Cameroun

Propager l’information contre le sida

7 août 2008

Dans l’ouest du Cameroun, des animateurs relais, formés par une association de femmes, expliquent aux villageois les risques de certaines pratiques très répandues comme la scarification et les autopsies traditionnelles ou le lévirat.

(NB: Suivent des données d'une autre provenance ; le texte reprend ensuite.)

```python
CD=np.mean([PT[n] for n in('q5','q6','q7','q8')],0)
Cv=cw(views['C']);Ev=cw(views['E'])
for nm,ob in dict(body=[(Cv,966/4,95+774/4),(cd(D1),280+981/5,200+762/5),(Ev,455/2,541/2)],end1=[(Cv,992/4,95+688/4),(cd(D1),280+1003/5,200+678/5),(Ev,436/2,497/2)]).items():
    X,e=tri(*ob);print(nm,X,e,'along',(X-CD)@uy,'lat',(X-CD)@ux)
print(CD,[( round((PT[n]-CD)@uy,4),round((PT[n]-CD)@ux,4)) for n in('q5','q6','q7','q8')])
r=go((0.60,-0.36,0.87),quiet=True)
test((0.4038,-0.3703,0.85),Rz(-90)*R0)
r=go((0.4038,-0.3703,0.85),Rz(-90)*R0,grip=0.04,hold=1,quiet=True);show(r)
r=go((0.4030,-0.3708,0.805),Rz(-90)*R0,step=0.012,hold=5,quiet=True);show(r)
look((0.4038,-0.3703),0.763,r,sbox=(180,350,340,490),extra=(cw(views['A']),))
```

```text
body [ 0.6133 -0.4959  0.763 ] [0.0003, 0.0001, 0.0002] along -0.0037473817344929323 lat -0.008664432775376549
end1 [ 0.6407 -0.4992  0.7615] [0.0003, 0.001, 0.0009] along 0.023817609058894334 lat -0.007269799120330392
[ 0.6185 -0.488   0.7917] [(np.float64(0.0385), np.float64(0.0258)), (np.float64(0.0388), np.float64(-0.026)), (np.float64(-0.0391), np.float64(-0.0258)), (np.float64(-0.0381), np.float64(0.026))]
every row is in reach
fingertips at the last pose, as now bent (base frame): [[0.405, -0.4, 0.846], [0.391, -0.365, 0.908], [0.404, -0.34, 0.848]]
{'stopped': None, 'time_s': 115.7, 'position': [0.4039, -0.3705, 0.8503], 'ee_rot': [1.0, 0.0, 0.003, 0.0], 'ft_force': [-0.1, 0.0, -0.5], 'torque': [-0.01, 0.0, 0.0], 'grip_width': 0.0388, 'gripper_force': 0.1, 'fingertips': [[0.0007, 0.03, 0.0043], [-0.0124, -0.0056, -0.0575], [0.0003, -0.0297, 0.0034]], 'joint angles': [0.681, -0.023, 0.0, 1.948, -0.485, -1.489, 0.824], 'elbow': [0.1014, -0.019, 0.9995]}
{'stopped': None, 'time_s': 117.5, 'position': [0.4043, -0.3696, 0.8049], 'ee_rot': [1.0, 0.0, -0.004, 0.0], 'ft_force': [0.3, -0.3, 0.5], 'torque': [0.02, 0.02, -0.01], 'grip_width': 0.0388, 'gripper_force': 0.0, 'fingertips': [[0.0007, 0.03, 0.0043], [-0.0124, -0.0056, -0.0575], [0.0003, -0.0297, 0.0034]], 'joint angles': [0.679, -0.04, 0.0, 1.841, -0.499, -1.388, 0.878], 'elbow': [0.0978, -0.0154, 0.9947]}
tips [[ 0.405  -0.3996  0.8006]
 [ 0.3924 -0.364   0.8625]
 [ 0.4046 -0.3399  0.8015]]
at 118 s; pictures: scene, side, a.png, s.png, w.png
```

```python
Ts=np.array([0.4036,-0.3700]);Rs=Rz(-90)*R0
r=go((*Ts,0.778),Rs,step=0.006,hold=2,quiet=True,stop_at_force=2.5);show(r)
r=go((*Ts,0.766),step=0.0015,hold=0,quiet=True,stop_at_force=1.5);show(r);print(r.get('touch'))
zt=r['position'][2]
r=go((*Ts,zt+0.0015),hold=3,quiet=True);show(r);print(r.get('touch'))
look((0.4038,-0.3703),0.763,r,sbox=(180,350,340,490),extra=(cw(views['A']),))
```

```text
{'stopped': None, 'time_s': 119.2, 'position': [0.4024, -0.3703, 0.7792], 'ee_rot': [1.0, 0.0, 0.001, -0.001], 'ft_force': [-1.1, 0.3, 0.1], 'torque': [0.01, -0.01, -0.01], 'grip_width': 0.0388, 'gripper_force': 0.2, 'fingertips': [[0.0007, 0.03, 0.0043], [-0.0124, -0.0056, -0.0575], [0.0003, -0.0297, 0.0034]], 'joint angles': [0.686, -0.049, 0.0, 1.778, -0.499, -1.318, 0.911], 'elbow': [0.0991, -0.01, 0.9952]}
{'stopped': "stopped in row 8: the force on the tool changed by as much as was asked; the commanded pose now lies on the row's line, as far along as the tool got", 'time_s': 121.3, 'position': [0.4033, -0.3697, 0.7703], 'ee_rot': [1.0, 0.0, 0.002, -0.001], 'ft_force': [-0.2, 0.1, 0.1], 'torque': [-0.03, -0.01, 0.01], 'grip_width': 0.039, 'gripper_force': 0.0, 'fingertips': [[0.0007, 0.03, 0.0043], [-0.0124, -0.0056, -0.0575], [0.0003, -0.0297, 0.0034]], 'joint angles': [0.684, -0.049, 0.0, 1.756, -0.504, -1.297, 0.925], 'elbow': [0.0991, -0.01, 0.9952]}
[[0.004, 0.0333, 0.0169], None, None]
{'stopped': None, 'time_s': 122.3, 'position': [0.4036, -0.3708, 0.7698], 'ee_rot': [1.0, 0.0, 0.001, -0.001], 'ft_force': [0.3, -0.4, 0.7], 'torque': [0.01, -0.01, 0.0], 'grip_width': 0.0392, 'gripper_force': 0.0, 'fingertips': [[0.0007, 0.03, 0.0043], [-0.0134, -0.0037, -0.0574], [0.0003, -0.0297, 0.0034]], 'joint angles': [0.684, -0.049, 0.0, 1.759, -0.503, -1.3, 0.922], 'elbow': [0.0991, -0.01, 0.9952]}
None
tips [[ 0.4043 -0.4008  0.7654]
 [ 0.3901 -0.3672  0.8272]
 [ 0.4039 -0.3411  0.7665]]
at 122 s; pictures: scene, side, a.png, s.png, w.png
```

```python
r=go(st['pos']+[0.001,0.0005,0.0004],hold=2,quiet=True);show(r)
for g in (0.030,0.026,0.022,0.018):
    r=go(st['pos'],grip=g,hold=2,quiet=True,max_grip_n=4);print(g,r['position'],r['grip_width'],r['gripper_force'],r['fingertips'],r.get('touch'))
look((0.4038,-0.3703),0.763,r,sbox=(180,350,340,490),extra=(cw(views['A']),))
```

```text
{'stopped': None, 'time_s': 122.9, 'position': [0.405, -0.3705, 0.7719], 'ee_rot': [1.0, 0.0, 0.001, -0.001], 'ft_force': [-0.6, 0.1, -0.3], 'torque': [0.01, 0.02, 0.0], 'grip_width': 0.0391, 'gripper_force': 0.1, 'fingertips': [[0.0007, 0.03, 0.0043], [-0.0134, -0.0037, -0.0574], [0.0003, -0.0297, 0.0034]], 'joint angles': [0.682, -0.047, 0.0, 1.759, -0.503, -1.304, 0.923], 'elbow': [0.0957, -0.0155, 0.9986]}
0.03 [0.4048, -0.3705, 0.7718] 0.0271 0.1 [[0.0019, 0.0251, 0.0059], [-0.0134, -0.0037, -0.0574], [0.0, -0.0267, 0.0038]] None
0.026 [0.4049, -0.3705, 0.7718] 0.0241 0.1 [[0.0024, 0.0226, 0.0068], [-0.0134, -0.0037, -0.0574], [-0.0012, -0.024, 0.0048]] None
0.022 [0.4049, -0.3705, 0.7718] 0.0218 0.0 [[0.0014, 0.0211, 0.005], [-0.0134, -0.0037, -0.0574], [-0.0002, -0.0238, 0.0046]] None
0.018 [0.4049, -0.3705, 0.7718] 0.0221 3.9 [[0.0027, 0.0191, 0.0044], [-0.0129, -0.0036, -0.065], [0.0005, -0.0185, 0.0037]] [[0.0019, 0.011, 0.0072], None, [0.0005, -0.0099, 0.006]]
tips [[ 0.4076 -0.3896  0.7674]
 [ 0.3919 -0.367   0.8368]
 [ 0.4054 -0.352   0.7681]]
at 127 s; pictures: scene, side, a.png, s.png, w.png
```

Ambiance studieuse, ce samedi de fin juin, à l’école publique de Bamessingue ville, à plus de 300 km au nord de Douala, dans la province de l’Ouest. Une vingtaine de spectateurs, dont quelques adolescents, suivent attentivement des exposés sur le VIH/sida. Sélectionnés dans les villages voisins, ils sont guérisseurs, ménagères, infirmiers, enseignants, cultivateurs, élèves, etc. Les questions fusent : « Pourquoi le moustique ne transmet-il pas aussi le sida ? » « Ne peut-on pas se servir du singe ou du moustique pour trouver un vaccin ? », André Lontsi, l’un des formateurs, répond en substance : « Retenez que le sida ne peut être transmis que par les différentes voies (sanguine, sexuelle, de la mère à l’enfant, Ndlr) que je vous ai présentées tantôt. » Il ajoute que les scientifiques ne négligent aucune piste pour découvrir un jour un vaccin.
Initiés par l’Association femmes et développement Bamessingue de Yaoundé (AFDB), ces séminaires visent à former des animateurs qui, à leur tour, en formeront d’autres dans les différents villages. L’accent est mis sur l’étroite relation entre certaines pratiques traditionnelles, comme les scarifications et les autopsies, et la propagation du virus. L’autopsie villageoise consiste à disséquer le corps d’un défunt, afin de rechercher la cause mystique du décès.
« Le département des Bamboutos compte parmi les plus touchés par la pandémie à cause de ces pratiques », explique Joséphine Pimagha, porteuse de ce projet SAVV (Scarification, autopsies villageoises et VIH/sida), soutenu par l’Institut de recherche pour le développement (IRD) et le ministère français des Affaires étrangères, dans le cadre du projet Promotion de la culture scientifique et technique (PCST).

« À pas mesurés »

À l’école publique de Bamessingue, le deuxième exposé du jour déchaîne les passions. « Vous semblez dire que ces pratiques doivent être stoppées et proscrites », lance François Saah, un participant, « pourtant vous dites aussi que notre rôle sera d’amener les gens à comprendre les dangers qu’ils encourent, afin qu’ils prennent des dispositions pour éviter de s’infecter ou de propager des maladies. Il y a là comme un paradoxe ! » Joséphine Pimagha explique la démarche : « Les réticences des chefs de village et des gardiens de la tradition nous ont obligés à revoir nos intentions. Ces pratiques sont si ancrées dans nos traditions qu’il faut s’y attaquer à pas mesurés. » L’objectif est, qu’une fois conscients des risques, les gens s’y opposent d’eux-mêmes et cessent de solliciter les scarificateurs et les praticiens des autopsies villageoises.
Honorine Ekonso, une institutrice, suggère d’orienter ceux qui vivent de ces pratiques vers d’autres activités génératrices de revenus puisqu’ils en retirent pour l’instant des gains substantiels : 30.000 à 50.000 Fcfa (45 à 75 euros) à chaque autopsie. Une idée retenue par l’AFDB, qui promet de l’intégrer à de prochaines activités.

Vers le grand public

En attendant, les formations continuent. « Nous avons observé la même soif de connaître et de partager dans les quatre sites retenus dans ce département. Nous avons formé quarante animateurs qui en formeront à leur tour vingt autres par village », se réjouit Joséphine Pimagha. Tous ont désormais la lourde tâche de faire comprendre aux populations qu’utiliser une même lame sur plusieurs personnes et manipuler du sang sans protection favorisent la contamination par le VIH. Autre pratique à risques : le lévirat, une coutume qui consiste à prendre en secondes noces l’épouse de son frère décédé, sans que les deux conjoints aient fait auparavant un test de dépistage.
La non-croyance en l’existence du virus continue également de faire des ravages. Encore aujourd’hui, certains persistent à ironiser sur le « système imaginé pour décourager les amoureux » ou à croire que la maladie résulte d’un sort jeté par un sorcier ! C’est dire l’importance de la sensibilisation à plus grande échelle, qui devrait commencer mi-août par des séances publiques dans les marchés et sur les places des fêtes dans les villages. Des prospectus seront distribués et des films diffusés. On jouera également des pièces de théâtre, avant de faire du porte-à-porte.